3. Nephrotic syndrome
When the renal biopsy of the patient shows slight thylakoid proliferation, no immunoglobulin deposition or focal segmental glomerulosclerosis, the prognosis is often good. Most of these patients have a better response to glycoadrenocorticotropic hormone, only the course of treatment should be appropriately prolonged; to which is ineffective, or only partially relieved patients or recurrent relapses of patients, can be added with cytotoxic drugs, such as cyclophosphamide or phenylbutyric acid nitrogen mustard or thiazopurine, etc., and some of them can be effective or increase the rate of remission and reduce the recurrence of the disease.

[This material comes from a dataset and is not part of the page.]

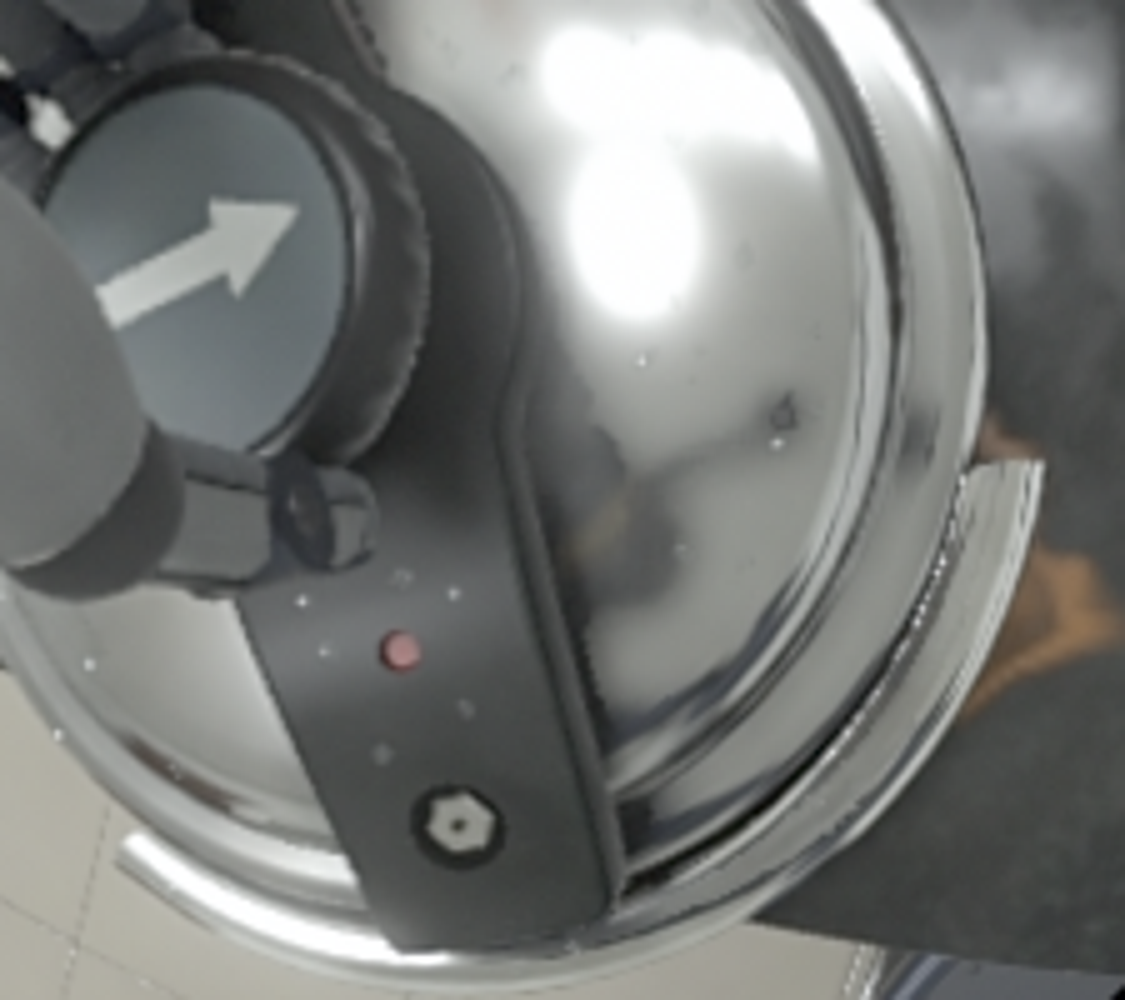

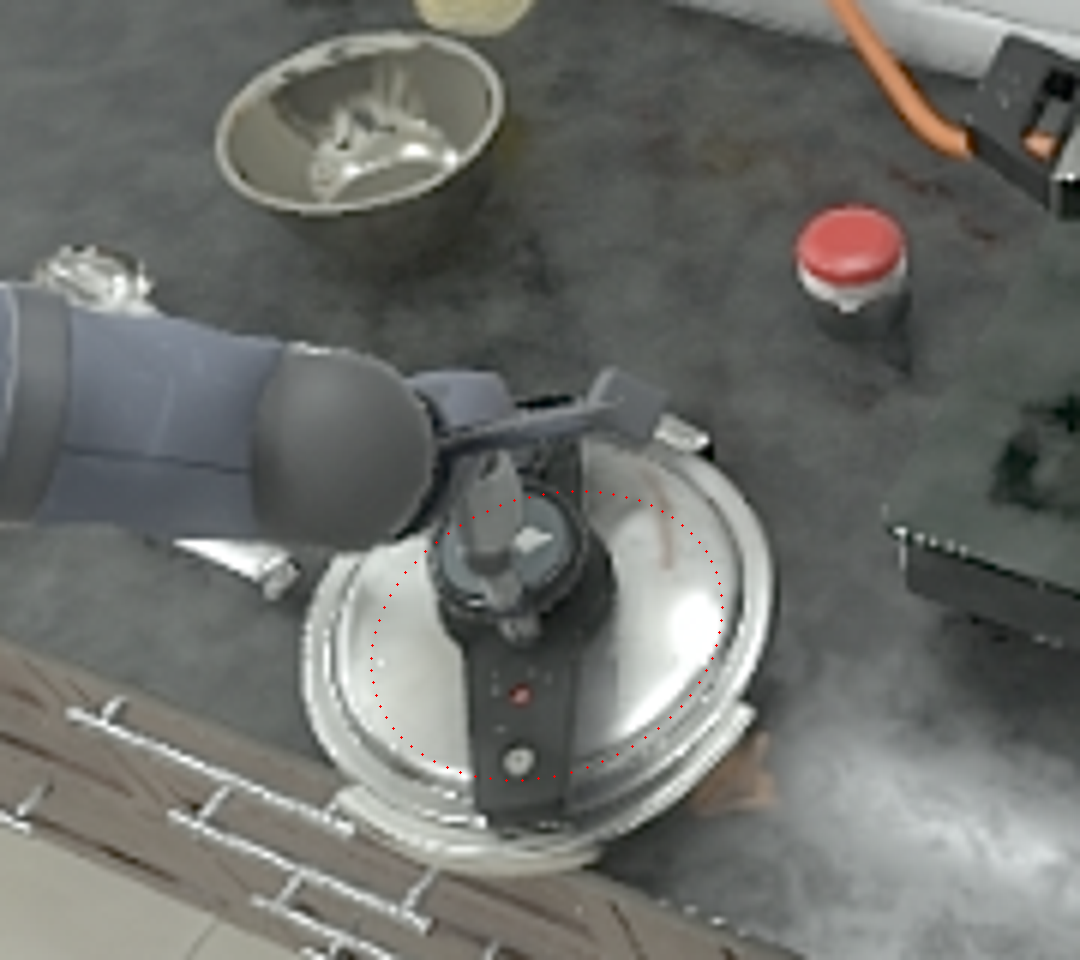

Adult cases with nephrotic syndrome and renal biopsies showing superimposed manifestations of moderate to severe diffuse thylakoid hyperplasia with focal segmental glomerulosclerosis often respond poorly to glucocorticoids, tend to have persistent proteinuria, and slowly progress to renal insufficiency. These patients are worse with glomerular balloon adhesions, glomerulosclerotic destruction, tubular atrophy, and interstitial fibrosis. In these cases, after 8 weeks of trying the standard dose of prednisone, if it is ineffective, it is necessary to change to alternate-day treatment and reduce the dose, depending on the condition of the disease to determine the course of treatment and take care to prevent and minimize the side effects of hormone therapy. The usual dosing regimen is as follows:
(1) Dexamethasone + 10% dextrose IV.
(2) Nitrogen mustard hydrochloride injection. Four consecutive days as a course of treatment. Symptomatic treatments such as antiemetic and leukocyte elevation are given during the course of treatment. The second course of treatment should be given at an interval of 7 to 14 days. If the condition has not been relieved, depending on the patient’s condition, repeat the above treatment at intervals of 4 to 12 weeks; if the condition is relieved, then hospitalize for consolidation treatment 4 times at intervals of 1, 3, 6 and 12 months, each time for one course of treatment, and maintain with prednisone in between the courses of treatment.